But today may be the strangest not-what-I-ordered, so far.
Here's the feedback I send after receiving the shipment:
to seller: http://myworld.ebay.com/scooter2367/
regarding listing: http://cgi.ebay.com/ws/eBayISAPI.dll?ViewItem&item=160095757303&sspagename=ADME:B:AAQ:US:1
The listing said '12 herb starter plants', giving one the impression that it included 12 plants, each different
What you sent me is NINE plants, including 5 plants not mentioned in the listing, 1 of which came with no identification, has no scent, and resembles lawn grass
In the listing, but not delivered:
thyme, garlic chives, sage, rosemary, oregano, shiso, chives, and orangemint (8 plants)
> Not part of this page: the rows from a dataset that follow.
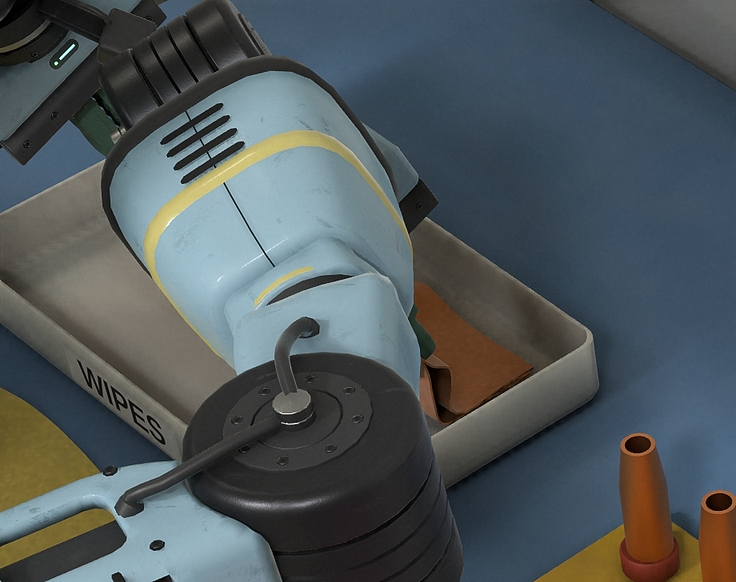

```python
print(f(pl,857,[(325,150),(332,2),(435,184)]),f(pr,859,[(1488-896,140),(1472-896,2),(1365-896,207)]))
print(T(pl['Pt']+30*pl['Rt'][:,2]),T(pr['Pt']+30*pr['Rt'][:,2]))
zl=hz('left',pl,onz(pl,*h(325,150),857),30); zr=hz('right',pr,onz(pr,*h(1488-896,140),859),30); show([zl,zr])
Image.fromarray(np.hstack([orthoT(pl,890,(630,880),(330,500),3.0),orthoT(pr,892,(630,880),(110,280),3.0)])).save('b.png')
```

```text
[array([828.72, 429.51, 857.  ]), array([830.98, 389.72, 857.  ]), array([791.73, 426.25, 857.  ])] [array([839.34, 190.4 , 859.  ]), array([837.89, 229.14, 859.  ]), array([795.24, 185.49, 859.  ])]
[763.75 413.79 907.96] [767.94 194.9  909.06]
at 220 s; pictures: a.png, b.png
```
Included, but not in the listing: 2 catnip, 1 patchouli, 1 chocolate mint, 1 unidentified grassy plant
Almost OK:
lemon balm (you sent lemon verbena, but that's close enough), african blue basil, pineapple sage (you sent pineapple mint, close enough), and genovese basil (you sent columnar basil, close enough)
So, essentially, of the 12 plants expected, you sent 1, plus 3 'close enough', 5 completely different, for a total of only 9
I am most unhappy over being 3 short of ANY kind of 12 herbs, plus not even knowing what one of them is. Luckily, the plant I wanted most was African blue basil.
^^^^^^^^^^^^^^^^^^^^^^^^^^^^^^^^^^^^^^^^^^^^^^^^^^^^^^^^^ The ^^ represents the end of the feedback I sent, btw.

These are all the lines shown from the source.